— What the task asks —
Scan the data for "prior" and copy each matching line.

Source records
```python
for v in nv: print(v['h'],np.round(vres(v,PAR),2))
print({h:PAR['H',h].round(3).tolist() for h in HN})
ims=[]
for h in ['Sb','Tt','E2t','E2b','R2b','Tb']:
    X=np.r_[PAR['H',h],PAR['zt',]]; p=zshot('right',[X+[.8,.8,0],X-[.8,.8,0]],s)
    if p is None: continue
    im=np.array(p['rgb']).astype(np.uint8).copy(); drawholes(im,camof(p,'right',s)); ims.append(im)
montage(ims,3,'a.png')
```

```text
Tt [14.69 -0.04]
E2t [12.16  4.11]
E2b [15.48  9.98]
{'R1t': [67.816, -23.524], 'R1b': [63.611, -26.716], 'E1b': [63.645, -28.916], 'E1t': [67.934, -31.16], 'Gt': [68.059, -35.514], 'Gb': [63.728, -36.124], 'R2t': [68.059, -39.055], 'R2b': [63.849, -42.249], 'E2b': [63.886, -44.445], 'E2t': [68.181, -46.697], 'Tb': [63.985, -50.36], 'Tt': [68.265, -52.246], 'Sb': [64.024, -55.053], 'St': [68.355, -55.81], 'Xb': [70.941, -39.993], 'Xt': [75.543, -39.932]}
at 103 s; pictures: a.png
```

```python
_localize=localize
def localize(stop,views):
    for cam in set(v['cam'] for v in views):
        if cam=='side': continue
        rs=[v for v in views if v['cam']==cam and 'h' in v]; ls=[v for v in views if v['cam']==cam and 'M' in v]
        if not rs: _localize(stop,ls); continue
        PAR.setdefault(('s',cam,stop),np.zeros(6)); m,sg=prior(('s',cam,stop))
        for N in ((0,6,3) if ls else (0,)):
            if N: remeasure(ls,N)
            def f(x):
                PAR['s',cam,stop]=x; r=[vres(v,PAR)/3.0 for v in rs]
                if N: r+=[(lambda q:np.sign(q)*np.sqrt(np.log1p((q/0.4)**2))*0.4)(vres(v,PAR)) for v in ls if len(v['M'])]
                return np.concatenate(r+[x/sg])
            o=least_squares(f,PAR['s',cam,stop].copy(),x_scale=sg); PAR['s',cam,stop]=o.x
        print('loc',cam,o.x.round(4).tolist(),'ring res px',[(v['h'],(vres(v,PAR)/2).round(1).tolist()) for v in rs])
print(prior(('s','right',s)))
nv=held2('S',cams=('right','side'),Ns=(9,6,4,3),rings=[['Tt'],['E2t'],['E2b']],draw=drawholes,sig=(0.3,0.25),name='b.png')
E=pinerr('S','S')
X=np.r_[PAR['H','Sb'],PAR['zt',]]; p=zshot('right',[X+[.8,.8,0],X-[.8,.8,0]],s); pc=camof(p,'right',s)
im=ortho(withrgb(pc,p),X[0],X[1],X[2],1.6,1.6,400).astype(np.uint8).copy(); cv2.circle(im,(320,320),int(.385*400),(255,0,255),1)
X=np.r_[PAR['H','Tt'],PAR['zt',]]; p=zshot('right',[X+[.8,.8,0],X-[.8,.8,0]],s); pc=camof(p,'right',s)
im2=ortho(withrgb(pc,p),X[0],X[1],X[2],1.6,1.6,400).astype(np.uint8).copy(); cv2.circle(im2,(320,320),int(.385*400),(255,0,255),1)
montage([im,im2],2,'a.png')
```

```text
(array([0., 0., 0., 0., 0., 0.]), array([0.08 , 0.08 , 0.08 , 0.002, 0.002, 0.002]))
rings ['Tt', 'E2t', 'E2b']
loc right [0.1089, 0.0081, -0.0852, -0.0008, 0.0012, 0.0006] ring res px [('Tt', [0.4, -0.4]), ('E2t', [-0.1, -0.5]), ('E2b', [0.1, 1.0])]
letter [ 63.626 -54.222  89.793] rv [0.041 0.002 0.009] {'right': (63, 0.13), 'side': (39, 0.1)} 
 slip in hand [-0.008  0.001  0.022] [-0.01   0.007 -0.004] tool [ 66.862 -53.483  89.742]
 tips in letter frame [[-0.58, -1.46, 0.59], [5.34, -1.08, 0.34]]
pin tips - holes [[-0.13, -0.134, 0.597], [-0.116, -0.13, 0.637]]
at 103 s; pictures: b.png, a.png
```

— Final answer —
        PAR.setdefault(('s',cam,stop),np.zeros(6)); m,sg=prior(('s',cam,stop))
print(prior(('s','right',s)))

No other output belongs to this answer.